وَإِذَا قِيلَ لَهُمُ ٱتَّبِعُواْ مَآ أَنزَلَ ٱللَّهُ قَالُواْ بَلۡ نَتَّبِعُ مَآ أَلۡفَيۡنَا عَلَيۡهِ ءَابَآءَنَآۚ أَوَلَوۡ كَانَ ءَابَآؤُهُمۡ لَا يَعۡقِلُونَ شَيۡ‍ٔٗا وَلَا يَهۡتَدُونَ 
Dan apabila dikatakan kepada mereka: “Ikutilah apa yang telah diturunkan Allah,” mereka menjawab: “(Tidak), tetapi kami hanya mengikuti apa yang telah kami dapati dari (perbuatan) nenek moyang kami”. “(Apakah mereka akan mengikuti juga), walaupun nenek moyang mereka itu tidak mengetahui suatu apapun, dan tidak mendapat petunjuk?”.
Rosyad membaca ayat tersebut dengan suara lirih. Selesai membaca ayatnya, ia melanjutkan dengan terjemahannya. Dalam hati Rosyad menarik kesimpulan, taqlid itu perbuatan yang tercela, ia memahami kalau orang-orang yang disinggung dalam ayat tersebut tak mau menerima petunjuk, dan lebih memilih mengikuti sesuatu yang juga mereka tak pahami, bahkan yang mereka ikuti juga tak mengetahui apa-apa dan tak mendapatkan petunjuk dari Allah.

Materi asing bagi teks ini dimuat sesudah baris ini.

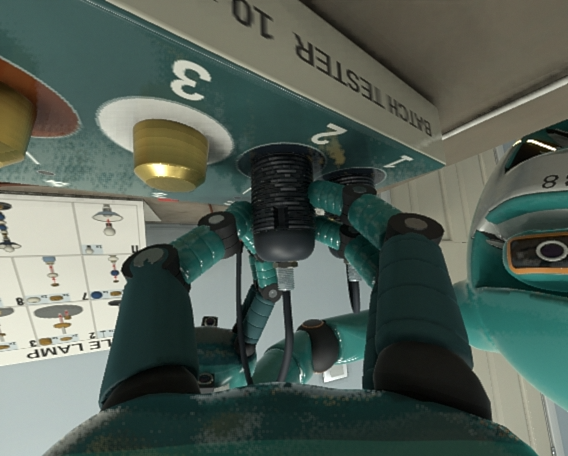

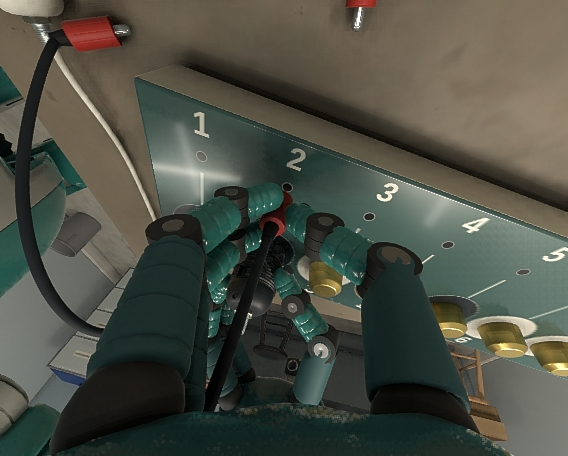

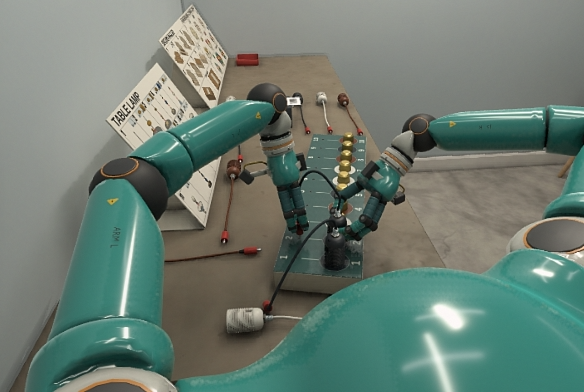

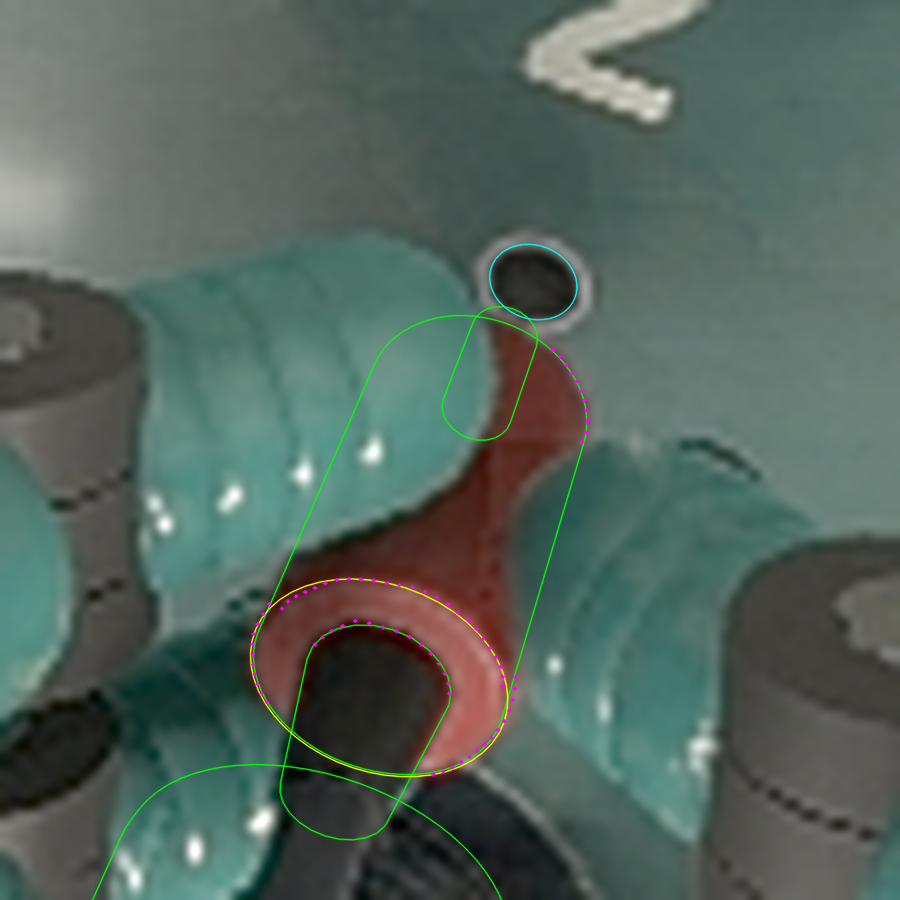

Selanjutnya ia mencari dalil berikutnya tentang ittiba yang terdapat pada surah Ali Imran ayat 31. Kembali membuka lembaran-lembaran kitab suci dengan hati-hati, Rosyad akhirnya menemukan dalil yang ia cari.
قُلۡ إِن كُنتُمۡ تُحِبُّونَ ٱللَّهَ فَٱتَّبِعُونِي يُحۡبِبۡكُمُ ٱللَّهُ وَيَغۡفِرۡ لَكُمۡ ذُنُوبَكُمۡۚ وَٱللَّهُ غَفُورٞ رَّحِيمٞ 
Katakanlah: “Jika kamu (benar-benar) mencintai Allah, ikutilah aku, niscaya Allah mengasihi dan mengampuni dosa-dosamu”. Allah Maha Pengampun lagi Maha Penyayang.
Dengan suara lirih, Rosyad kembali membaca ayat tentang dalil ittiba pada surah Ali Imran ayat 31 beserta terjemahannya. Dari ayat tersebut, Rosyad benar-benar memperoleh gambaran perbedaan antara ittiba dan taqlid. Kalau taqlid merupakan perbuatan tercela, ittiba justru perbuatan yang sangat dianjurkan. Bahkan dalam ayat tersebut Allah menjanjikan kasih sayang dan ampunan bagi hamba-hamba yang benar-benar mengikuti ajaran Allah yang dibawa oleh Rasulullah.

Baca juga :  Pengertian, Dasar Hukum, dan Rukun Qiyas

Selesai membaca kedua dalil tersebut, Rosyad mengembalikan Quran yang tadi ia baca ke rak buku disampingnya. Segera ia meraih kembali alat tulis dan bukunya, untuk mencatat kesimpulan yang ia peroleh dari kedua dalil tadi mengenai hukum ittiba dan taqlid.